3L Selected for Skadden Foundation Fellowship


December 16, 2020

Portrait of Farah Khan

Farah Khan, 3L, has been awarded a Skadden Foundation Fellowship for 2021. She is the fourth student in the history of GW Law to be selected for the prestigious honor.

Described as a “legal Peace Corps,” the fellowship was established more than 30 years ago for law students who wish to pursue public interest work. All fellows are provided a salary and benefits as they complete work over the course of two years. Since its launch in 1988, the Skadden Foundation has funded 906 fellowships.

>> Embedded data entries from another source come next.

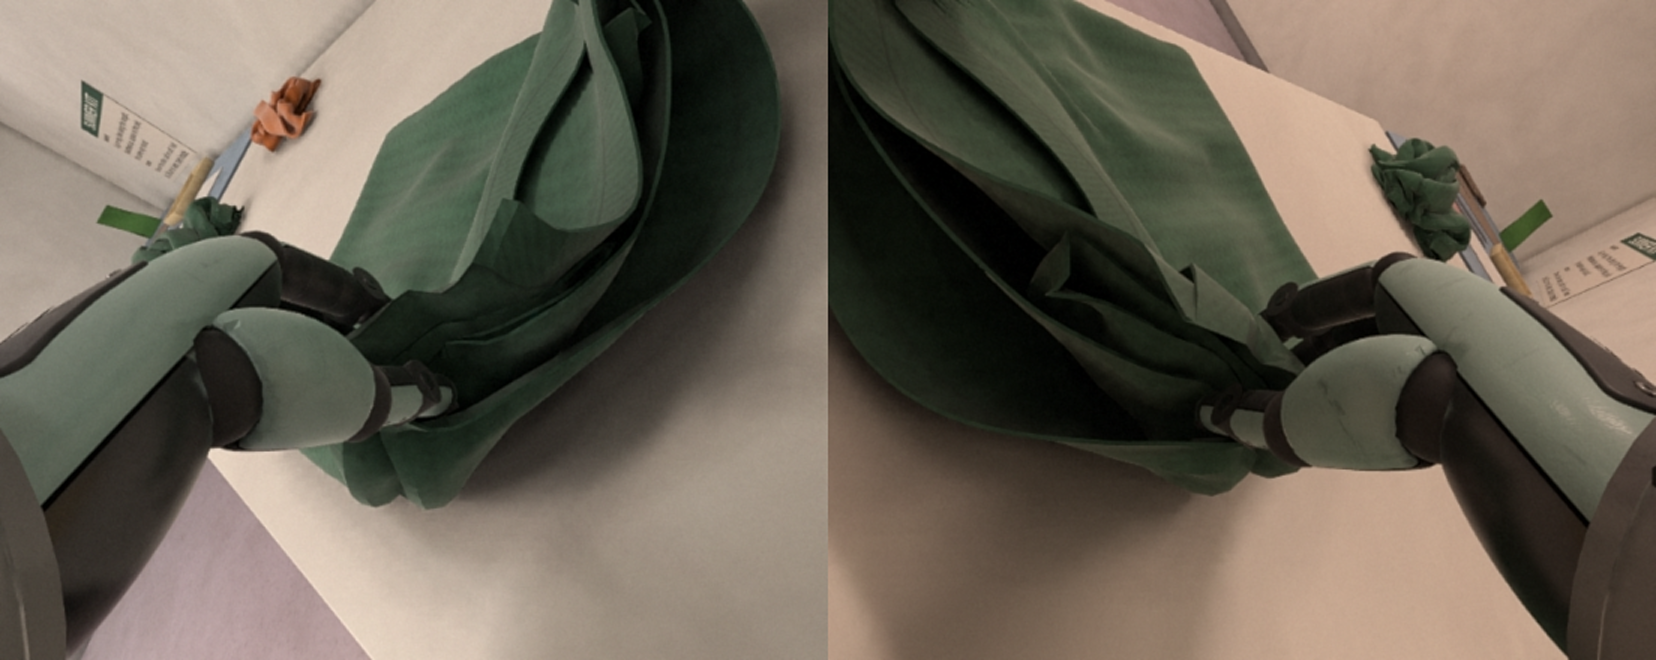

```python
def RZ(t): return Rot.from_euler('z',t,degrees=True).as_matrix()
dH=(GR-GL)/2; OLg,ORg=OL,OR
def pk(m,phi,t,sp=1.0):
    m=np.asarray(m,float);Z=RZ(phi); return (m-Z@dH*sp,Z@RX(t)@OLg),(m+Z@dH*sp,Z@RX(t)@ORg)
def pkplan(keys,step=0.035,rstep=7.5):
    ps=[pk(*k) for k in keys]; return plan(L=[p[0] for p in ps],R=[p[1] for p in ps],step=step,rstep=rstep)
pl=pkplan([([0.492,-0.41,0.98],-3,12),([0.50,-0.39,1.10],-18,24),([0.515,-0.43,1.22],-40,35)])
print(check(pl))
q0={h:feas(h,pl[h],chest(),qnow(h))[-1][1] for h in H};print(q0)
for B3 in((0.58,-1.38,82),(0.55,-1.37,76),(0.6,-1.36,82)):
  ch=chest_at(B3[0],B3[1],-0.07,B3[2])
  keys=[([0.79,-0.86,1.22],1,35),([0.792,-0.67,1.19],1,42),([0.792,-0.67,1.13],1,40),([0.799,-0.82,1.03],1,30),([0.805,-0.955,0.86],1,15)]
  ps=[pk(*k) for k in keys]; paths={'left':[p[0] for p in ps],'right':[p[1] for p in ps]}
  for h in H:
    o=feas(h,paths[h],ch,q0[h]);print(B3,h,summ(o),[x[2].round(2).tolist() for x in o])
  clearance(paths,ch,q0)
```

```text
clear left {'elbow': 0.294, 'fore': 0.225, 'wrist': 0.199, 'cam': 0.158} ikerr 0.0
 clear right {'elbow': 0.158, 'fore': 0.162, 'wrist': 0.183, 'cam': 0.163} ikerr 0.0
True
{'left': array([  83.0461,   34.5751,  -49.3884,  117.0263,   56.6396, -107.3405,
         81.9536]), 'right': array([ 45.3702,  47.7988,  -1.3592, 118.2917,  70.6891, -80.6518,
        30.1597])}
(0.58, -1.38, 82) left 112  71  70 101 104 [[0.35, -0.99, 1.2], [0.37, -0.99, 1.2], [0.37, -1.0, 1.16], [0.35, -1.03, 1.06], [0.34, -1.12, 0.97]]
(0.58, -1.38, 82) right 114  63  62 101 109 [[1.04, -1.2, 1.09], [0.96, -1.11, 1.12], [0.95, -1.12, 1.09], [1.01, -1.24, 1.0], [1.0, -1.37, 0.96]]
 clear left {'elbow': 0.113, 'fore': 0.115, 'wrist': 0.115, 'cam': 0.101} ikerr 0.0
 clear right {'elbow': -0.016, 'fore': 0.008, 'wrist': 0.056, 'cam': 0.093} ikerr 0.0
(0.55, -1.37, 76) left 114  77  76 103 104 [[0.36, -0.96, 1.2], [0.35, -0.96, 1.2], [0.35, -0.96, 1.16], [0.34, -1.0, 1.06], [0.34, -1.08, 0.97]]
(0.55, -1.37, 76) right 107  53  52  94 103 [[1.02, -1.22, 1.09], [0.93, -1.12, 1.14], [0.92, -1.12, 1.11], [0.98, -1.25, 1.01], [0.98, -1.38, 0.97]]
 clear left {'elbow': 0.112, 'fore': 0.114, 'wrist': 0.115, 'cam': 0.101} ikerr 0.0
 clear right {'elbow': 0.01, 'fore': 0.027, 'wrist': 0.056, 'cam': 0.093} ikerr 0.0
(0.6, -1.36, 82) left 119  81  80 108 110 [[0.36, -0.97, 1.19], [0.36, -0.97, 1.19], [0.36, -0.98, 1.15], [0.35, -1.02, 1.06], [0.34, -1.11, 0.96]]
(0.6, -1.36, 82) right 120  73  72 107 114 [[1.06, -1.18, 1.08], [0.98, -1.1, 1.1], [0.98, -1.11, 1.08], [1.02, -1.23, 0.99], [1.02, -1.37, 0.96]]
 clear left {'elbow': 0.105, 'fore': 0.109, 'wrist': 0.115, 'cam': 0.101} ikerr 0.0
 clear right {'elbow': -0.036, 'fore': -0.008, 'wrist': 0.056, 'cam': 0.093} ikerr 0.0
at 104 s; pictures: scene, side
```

This year’s class of 29 Skadden Fellows will work in 18 cities in 14 states across the country. They will address issues such as education equity, gender-based violence, housing, immigration and immigrants’ rights, LGBTQ+ rights, police accountability, voting rights, and worker rights.

For her Skadden Fellowship project, Ms. Khan will be hosted at CASA in Langley Park, Maryland. Alongside regional organizers, she will support the development of coalitions fighting for the abolition of immigration detention and the establishment of universal representation for those
facing deportation in Maryland and Virginia.

She hopes to use lawyering as a tool in the larger movement for immigrant justice. “I worked with CASA both semesters of my 2L year through GW Law's Field Placement program and am so excited to return to CASA as a Skadden Fellow next year after having had such a positive experience there,” she said.  

“As an immigrant myself, the opportunity to do this work means everything. My community has been under constant attack from a racist immigration system. Being able to start my legal career advocating for a more just world for communities like my own is a huge honor and privilege,” Ms. Khan continued.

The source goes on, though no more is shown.